Note globale : ★★★☆☆
Langue : français
336 pages
Editeur : Grasset
Collection : En lettres d’ancre
Prix : 20.90€
« Elio Perlman se souvient de
l’été de ses 17 ans, à la fin des années quatre-vingt. Comme tous les ans, ses
parents accueillent dans leur maison sur la côte italienne un jeune
universitaire censé assister le père d’Elio, éminent professeur de littérature.
Cette année l’invité sera Oliver, dont le charme et l’intelligence sautent aux
yeux de tous. Au fil des jours qui passent au bord de la piscine, sur le court
de tennis et à table où l’on se laisse aller à des joutes verbales enflammées,
Elio se sent de plus en plus attiré par Oliver, tout en séduisant Marzia, la
voisine. L’adolescent et le jeune professeur de philosophie s’apprivoisent et
se fuient tour à tour, puis la confusion cède la place au désir et à la
passion. Quand l’été se termine, Oliver repart aux États-Unis, et le père
d’Elio lui fait savoir qu’il est loin de désapprouver cette relation
singulière…
Quinze ans plus tard, Elio rend
visite à Oliver en Nouvelle-Angleterre. Il est nerveux à l’idée de rencontrer
la femme et les enfants de ce dernier, mais les deux hommes comprennent
finalement que la mémoire transforme tout, même l’histoire d’un premier grand
amour. Quelques années plus tard, ils se rendent ensemble à la maison en Italie
où ils se sont aimés et évoquent la mémoire du père d’Elio, décédé depuis.
Appelle-moi par ton nom est un roman d’amour
singulier tout autant qu’une réflexion sur la mémoire et l’oubli. La langue à la fois précise et
sensuelle d’André Aciman parvient à évoquer la tyrannie des corps – mais aussi
la part de brutalité qui se niche dans tout éveil au sentiment amoureux – avec
une élégance rare.
Ce roman, devenu culte dans le
monde anglo-saxon à l’instar de
Brokeback Mountain, est adapté au
cinéma par Luca Guadagnino (sortie française
le 28 février 2018).
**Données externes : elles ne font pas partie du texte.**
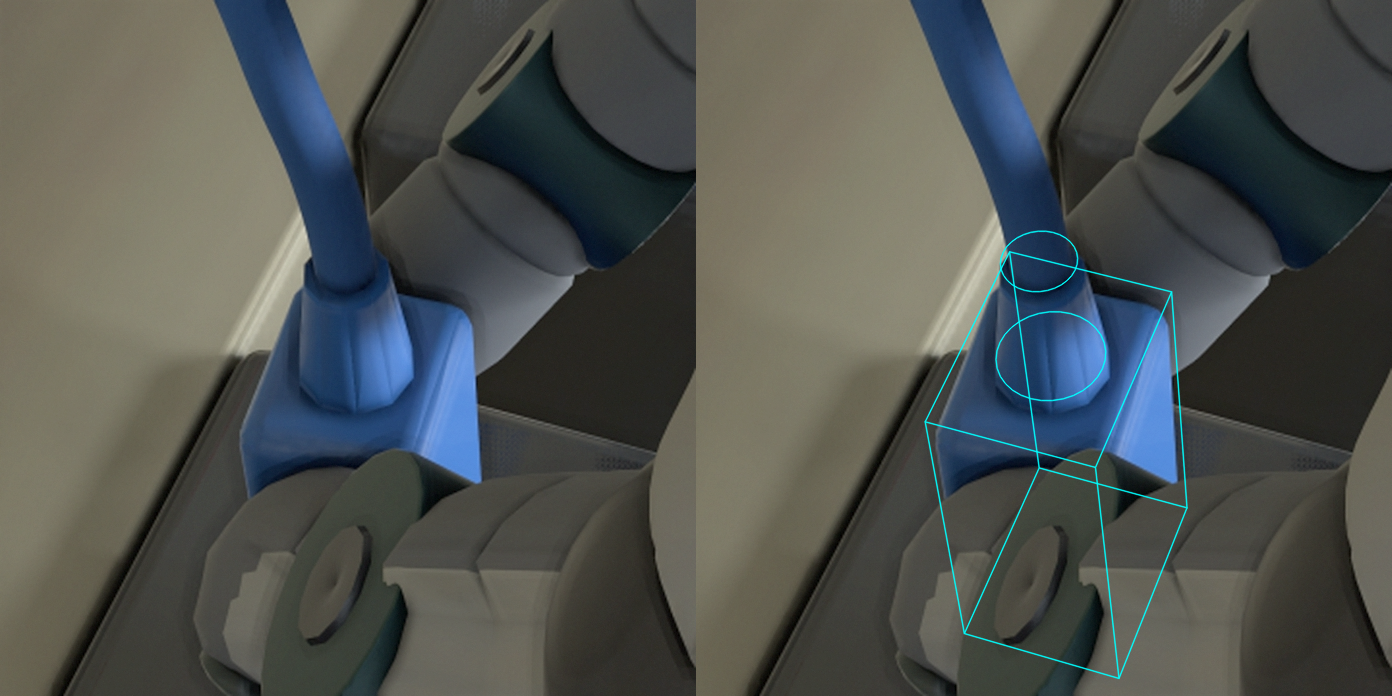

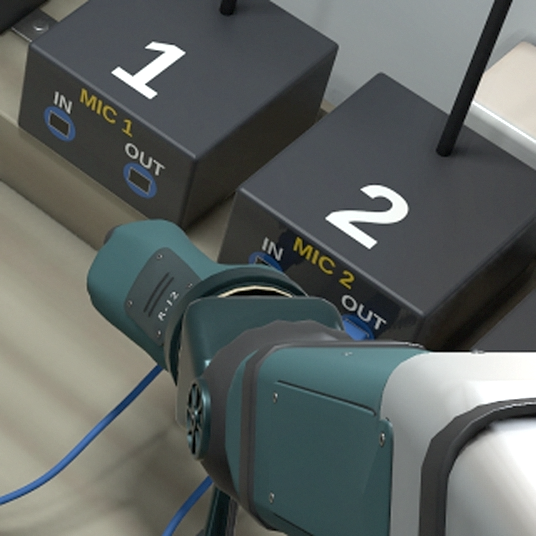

Call me by your name est donné comme l'un des favoris pour
les oscars. »
A travers cette histoire hors du
temps et hors du monde, André Aciman explore sans détours les rouages du désir
et du sentiment amoureux. Elio et Oliver, à l’image d’Ariane et de Solal dans
Belle du Seigneur, s’évertuent à créer une idylle absolue, hors du monde et
hors du temps, maintenue à distance de la perspective de leur propre mort,
alors même que leur relation s’annonce d’entrée de jeu impossible. L’auteur
s’attache ainsi à inscrire la narration dans un contexte idyllique, idéal : des
vacances d’été dans une Italie paradisiaque, sans l’ombre d’un jugement, où le
temps semble s’éterniser et où rien ne peut troubler l’épanouissement des
sentiments. La villa semble ainsi être le seul et unique lieu possible de cette
relation encore taboue pour le reste du monde. La villa devient un paradis
terrestre où tout est possible, où l’on parle toutes les langues, où tout est
accepté. A l’image de Tristan et Yseut mais encore d’Ariane et Solal, Elio et
Oliver s’isolent du reste du monde car leur relation ne peut survivre que dans
le microcosme de la villa italienne. A ce titre, le film me semble très bien
souligner cette intemporalité qui caractérise la relation amoureuse : le temps
semble s’écouler à la fois trop lentement et trop rapidement, et certains
spectateurs et lecteurs n’apprécieront pas cette lenteur. Elle me semble
toutefois s’inscrire de façon pertinente dans la démarche d’Aciman. Toutefois,
le temps n’arrête jamais son cours et la mort s’immisce peu à peu dans cette
relation idéale et absolue, rapprochant encore une fois ce roman du
chef-d’œuvre d’Albert Cohen : vers la fin du roman, le temps semble s’accélérer,
et les personnages quittent peu à peu l’idylle au profit de la réalité,
confrontation qui atteint son paroxysme lors du voyage à Rome, jusqu’à la
rencontre finale entre les deux personnages, quelques années après. C’est en
effet à Rome que les deux personnages prennent conscience de l’impossibilité de
maintenir leur relation dans ce monde humain par trop normé et intolérant,
lorsque, alors qu’ils s’embrassent dans une ruelle sombre, Elio perçoit la peur
d’Oliver. Les personnages sont ainsi progressivement ramenés à la réalité des
conventions sociales qui pèsent sur eux. André Aciman nous livre ainsi un
portrait à double tranchant, entre idéalisme et réalisme, de la relation
amoureuse homosexuelle dans les années 1980. Un grand changement s’en ressent
dans l’écriture : la poésie et l’introspection des premières pages laissent
place aux conversations et à l’animation de Rome. Tout comme le livre, le film
souligne, par la beauté de sa photographie, la dimension profondément
esthétique, absolue, idyllique que les personnages placent dans leur relation ;
beauté rompue par la ville, incarnation même du monde réel et prosaïque qui
vient signer la fin de la relation.
A l’image de Belle du Seigneur, ce roman
d’apprentissage pose la question fondamentale de la construction de l’identité
à l’adolescence. Elio est en proie à des émotions qu’il essaiera de comprendre
et d’accepter tout au long du roman. L’écriture d’André Aciman souligne avec
acuité les questions et les introspections du jeune adolescent poussé par le
besoin de se comprendre, de donner du sens à ses pensées et à ses émotions.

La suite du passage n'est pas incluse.